138 bodies found after Turkey quake
At least 138 bodies have been found after a magnitude-7.2 earthquake hit Turkey's southeastern Van province on Sunday, Prime Minister Recep Tayyip Erdogan said early Monday.
More than 350 people were injured in the quake, he told Turkey's TRT television.
Erdogan, who inspected the disaster area, said 93 bodies were recovered in Van city in Van province and another 45 in the worst-hit town of Ercis, also located in the same province.
Almost all the houses were destroyed in several villages in Van province. Most of the houses there were made of sun-dried mud bricks, Erdogan said.
More than 18 aftershocks, measuring magnitude-4 and above, occurred.
The Turkish earthquake observatory earlier said the toll could reach 1,000.
"The toll from this earthquake could be 500 to 1,000," Mustafa Erdik, head of the Kandilli Observatory and Earthquake Research Institute in Turkey's largest city of Istanbul, was quoted as saying by Xinhua.

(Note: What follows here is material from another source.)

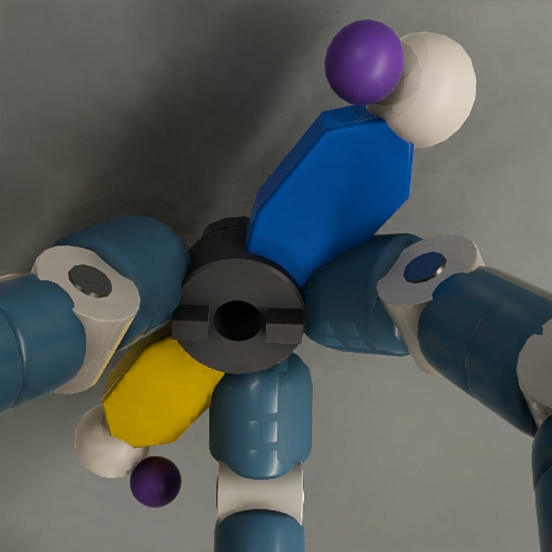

The Istanbul-based Kandilli seismology centre originally reported that the earthquake was 6.6 on the Richter scale, but later revised it up to 7.2.
The epicentre was located in the village of Tabanli in Van province, which borders Iran.
TV footage showed residents spilling out into the streets in panic as rescue workers struggled to save people believed to be trapped under collapsed buildings.
"There are so many dead. Several buildings have collapsed. There is so much destruction. We need urgent aid, we need medics," Ercis mayor Zulfikar Arapoglu told NTV television.
Turkish Red Crescent is sending tents, blankets and other aid materials to the quake-hit province, according to Anatolia.
Turkey, lying atop the North Anatolian fault, is plagued by frequent earthquakes. On March 8, 2010, at least 38 people died after a magnitude-6 earthquake hit Elazig province.
On Aug 17, 1999, two powerful earthquakes, measuring 6.7 and 7.4, hit northwestern and western Turkey, killing about 18,000 people.
A major earthquake had hit Van in November 1976, with 5,291 confirmed dead. The province has a population of just over one million.